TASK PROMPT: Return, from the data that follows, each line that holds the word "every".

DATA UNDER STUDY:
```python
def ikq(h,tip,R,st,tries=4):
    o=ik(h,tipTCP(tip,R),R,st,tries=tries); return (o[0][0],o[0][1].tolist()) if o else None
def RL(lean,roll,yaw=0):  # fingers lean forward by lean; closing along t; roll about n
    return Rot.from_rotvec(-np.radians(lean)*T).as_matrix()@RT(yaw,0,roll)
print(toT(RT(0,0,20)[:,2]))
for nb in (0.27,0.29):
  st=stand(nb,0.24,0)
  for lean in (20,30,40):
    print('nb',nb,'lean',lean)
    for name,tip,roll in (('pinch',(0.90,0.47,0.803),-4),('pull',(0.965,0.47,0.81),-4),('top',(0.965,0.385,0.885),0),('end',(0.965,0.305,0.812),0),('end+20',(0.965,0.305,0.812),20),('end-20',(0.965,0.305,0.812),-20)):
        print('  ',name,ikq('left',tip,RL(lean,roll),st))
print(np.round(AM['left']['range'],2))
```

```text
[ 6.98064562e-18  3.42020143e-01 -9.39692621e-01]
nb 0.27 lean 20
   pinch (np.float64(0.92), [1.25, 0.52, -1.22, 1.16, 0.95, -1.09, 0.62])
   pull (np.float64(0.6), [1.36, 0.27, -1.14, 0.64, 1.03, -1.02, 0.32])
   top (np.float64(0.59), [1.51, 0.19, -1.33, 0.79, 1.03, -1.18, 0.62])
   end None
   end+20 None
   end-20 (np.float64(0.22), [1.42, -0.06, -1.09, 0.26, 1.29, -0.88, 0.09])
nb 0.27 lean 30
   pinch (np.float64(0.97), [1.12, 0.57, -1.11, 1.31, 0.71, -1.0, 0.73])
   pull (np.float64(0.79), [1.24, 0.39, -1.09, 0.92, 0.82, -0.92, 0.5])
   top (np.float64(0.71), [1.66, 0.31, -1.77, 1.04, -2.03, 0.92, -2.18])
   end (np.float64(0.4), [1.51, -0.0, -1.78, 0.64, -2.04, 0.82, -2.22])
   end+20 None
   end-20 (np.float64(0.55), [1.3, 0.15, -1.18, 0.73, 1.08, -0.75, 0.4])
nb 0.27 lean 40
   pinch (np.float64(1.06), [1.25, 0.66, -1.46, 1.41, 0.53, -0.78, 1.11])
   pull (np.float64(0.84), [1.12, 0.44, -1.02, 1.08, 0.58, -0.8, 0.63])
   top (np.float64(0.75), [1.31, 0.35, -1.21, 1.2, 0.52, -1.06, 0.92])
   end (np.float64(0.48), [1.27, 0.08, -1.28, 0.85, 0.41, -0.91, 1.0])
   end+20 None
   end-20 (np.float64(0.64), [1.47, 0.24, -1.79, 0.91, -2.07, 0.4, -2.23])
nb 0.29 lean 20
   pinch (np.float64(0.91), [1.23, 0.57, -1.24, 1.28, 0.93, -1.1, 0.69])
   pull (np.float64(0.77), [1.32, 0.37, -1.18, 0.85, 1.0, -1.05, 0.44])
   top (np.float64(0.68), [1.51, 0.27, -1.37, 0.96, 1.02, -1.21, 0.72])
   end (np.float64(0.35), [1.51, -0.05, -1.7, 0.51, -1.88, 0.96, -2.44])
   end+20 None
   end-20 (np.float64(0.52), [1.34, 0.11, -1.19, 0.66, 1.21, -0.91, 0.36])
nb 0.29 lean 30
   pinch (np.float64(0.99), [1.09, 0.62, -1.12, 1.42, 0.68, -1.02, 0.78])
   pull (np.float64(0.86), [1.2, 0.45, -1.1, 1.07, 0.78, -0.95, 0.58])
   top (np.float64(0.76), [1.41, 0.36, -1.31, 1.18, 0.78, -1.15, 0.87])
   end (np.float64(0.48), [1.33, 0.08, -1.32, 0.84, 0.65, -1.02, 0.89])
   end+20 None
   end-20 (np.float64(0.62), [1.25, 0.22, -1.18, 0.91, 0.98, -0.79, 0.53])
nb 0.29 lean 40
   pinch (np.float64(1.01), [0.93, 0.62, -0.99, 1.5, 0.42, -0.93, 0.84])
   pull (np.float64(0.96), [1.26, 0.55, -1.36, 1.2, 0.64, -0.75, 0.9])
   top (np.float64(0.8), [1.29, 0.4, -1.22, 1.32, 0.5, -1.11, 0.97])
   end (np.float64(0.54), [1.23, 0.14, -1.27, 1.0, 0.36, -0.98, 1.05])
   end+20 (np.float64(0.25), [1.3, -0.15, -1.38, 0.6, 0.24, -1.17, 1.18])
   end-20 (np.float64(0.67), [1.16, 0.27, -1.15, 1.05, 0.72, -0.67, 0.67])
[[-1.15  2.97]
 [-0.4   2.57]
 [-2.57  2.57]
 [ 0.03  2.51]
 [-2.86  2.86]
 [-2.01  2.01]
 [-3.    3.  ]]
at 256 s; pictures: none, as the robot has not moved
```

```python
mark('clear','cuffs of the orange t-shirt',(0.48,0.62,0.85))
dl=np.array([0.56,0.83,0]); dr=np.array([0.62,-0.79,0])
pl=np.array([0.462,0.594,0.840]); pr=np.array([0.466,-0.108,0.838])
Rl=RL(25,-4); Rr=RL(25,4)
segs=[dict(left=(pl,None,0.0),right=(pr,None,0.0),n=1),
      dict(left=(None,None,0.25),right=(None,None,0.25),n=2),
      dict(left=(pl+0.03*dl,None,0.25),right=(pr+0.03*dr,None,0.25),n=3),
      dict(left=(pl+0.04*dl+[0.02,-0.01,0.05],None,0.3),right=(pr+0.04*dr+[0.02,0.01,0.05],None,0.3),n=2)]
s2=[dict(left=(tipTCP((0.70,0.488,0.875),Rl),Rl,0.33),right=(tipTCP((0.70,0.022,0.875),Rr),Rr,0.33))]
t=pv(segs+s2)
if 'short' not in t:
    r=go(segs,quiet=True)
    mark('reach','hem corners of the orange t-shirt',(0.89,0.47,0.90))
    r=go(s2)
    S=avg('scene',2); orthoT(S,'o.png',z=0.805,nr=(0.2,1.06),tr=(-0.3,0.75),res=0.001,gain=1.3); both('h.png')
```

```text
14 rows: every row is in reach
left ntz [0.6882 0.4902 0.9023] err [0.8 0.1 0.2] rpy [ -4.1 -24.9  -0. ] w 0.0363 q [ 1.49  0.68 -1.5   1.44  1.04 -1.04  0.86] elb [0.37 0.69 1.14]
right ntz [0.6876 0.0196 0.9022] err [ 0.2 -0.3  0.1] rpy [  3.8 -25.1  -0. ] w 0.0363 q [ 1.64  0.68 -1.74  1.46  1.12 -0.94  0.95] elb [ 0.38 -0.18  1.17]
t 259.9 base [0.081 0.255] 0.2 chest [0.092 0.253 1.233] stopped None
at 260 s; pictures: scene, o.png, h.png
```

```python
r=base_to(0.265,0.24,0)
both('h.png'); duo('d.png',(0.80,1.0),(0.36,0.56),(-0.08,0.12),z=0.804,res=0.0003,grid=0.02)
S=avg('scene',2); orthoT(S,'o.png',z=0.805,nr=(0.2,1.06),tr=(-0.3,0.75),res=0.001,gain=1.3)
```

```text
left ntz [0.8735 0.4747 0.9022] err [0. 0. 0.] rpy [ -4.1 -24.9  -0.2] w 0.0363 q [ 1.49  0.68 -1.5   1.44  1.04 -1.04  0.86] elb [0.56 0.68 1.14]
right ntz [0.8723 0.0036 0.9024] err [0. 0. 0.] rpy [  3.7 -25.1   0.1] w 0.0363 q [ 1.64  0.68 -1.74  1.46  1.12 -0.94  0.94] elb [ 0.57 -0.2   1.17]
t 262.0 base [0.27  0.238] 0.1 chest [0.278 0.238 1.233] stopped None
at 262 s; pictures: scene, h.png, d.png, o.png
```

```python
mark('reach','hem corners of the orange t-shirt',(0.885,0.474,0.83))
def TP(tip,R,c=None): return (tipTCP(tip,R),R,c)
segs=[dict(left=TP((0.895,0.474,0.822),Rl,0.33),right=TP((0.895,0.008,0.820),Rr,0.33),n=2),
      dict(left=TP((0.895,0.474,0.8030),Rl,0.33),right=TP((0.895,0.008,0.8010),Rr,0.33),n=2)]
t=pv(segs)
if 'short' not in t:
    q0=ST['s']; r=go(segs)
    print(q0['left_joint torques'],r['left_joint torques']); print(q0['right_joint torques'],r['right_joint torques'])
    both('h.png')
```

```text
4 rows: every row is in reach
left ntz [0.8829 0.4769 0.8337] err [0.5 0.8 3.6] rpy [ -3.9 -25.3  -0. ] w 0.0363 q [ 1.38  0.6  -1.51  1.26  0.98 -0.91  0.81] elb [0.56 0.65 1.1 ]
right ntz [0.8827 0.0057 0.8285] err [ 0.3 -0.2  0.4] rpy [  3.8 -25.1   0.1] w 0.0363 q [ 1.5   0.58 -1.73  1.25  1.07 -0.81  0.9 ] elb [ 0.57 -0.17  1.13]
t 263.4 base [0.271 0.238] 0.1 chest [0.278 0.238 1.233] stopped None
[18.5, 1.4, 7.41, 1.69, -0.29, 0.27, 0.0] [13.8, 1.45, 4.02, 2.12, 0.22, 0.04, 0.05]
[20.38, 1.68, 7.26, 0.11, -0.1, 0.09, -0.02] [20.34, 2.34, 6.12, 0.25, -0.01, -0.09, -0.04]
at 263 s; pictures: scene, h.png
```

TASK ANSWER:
14 rows: every row is in reach
4 rows: every row is in reach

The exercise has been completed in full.